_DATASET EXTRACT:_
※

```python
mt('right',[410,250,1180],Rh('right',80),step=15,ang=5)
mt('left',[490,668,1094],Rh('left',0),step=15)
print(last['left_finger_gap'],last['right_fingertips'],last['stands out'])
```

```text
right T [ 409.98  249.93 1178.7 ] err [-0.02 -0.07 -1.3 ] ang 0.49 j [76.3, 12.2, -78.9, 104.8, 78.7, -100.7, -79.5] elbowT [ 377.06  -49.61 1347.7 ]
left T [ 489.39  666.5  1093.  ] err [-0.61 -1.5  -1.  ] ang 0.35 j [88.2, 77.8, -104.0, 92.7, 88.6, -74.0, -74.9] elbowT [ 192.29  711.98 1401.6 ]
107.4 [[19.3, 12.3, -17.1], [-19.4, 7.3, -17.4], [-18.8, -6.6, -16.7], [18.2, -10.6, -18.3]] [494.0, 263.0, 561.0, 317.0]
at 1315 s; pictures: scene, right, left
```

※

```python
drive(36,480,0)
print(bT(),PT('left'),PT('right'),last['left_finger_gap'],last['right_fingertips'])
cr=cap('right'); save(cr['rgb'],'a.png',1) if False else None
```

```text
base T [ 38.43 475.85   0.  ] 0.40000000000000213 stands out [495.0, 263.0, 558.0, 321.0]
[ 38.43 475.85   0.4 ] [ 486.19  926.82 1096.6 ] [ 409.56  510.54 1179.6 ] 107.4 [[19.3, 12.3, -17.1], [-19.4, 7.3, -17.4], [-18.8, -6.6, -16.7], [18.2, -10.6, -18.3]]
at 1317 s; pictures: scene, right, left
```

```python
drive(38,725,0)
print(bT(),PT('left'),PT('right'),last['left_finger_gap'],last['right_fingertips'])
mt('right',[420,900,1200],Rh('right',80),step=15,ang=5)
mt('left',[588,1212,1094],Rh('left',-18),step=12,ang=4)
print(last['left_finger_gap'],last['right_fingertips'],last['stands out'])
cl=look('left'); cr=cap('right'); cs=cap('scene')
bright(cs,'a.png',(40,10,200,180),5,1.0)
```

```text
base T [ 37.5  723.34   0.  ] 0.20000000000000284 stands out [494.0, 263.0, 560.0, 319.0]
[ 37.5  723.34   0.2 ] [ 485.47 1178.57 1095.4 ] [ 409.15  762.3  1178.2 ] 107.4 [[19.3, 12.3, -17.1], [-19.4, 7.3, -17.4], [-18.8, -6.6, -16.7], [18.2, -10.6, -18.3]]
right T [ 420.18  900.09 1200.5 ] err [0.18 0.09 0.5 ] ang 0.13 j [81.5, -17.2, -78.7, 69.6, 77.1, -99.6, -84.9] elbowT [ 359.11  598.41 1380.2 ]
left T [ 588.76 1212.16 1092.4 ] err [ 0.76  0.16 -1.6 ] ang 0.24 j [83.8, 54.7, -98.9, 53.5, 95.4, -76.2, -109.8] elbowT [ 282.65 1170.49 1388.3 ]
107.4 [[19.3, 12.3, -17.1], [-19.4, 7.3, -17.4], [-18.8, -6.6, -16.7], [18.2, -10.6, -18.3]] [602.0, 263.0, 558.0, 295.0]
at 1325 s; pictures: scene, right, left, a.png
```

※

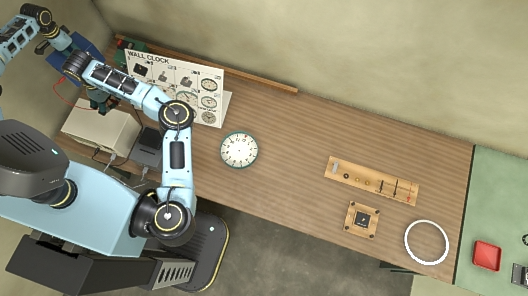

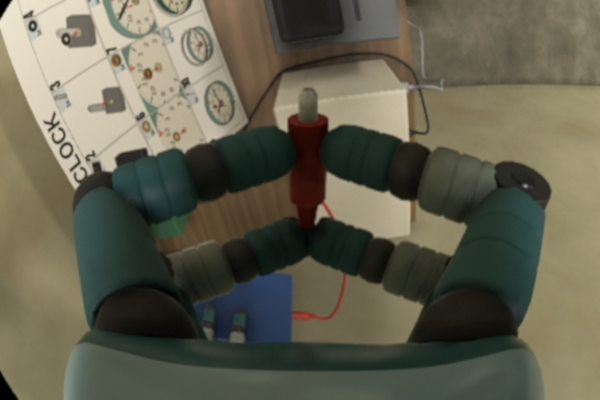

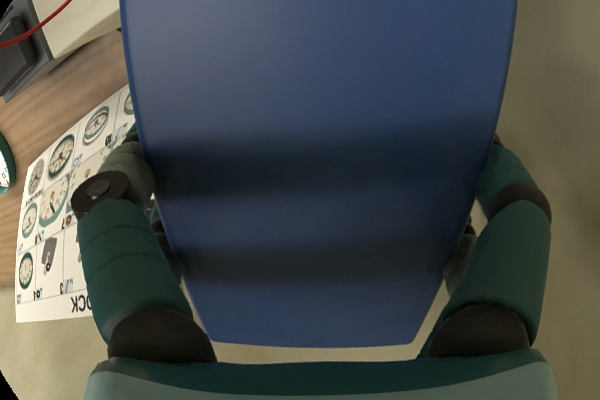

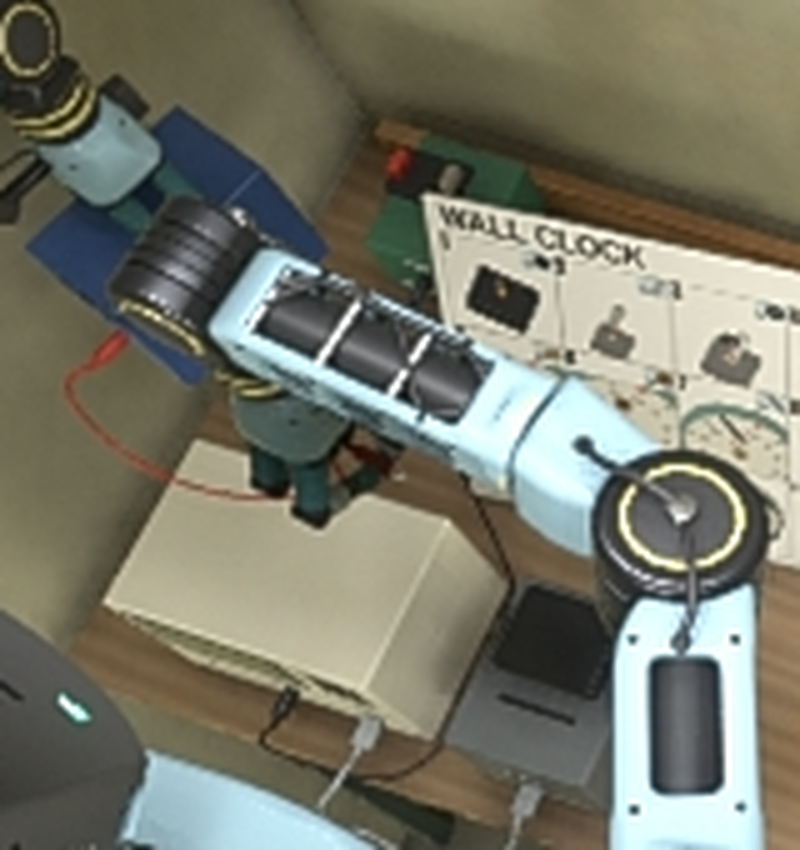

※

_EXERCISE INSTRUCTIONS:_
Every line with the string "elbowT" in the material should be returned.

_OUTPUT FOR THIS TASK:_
right T [ 409.98  249.93 1178.7 ] err [-0.02 -0.07 -1.3 ] ang 0.49 j [76.3, 12.2, -78.9, 104.8, 78.7, -100.7, -79.5] elbowT [ 377.06  -49.61 1347.7 ]
left T [ 489.39  666.5  1093.  ] err [-0.61 -1.5  -1.  ] ang 0.35 j [88.2, 77.8, -104.0, 92.7, 88.6, -74.0, -74.9] elbowT [ 192.29  711.98 1401.6 ]
right T [ 420.18  900.09 1200.5 ] err [0.18 0.09 0.5 ] ang 0.13 j [81.5, -17.2, -78.7, 69.6, 77.1, -99.6, -84.9] elbowT [ 359.11  598.41 1380.2 ]
left T [ 588.76 1212.16 1092.4 ] err [ 0.76  0.16 -1.6 ] ang 0.24 j [83.8, 54.7, -98.9, 53.5, 95.4, -76.2, -109.8] elbowT [ 282.65 1170.49 1388.3 ]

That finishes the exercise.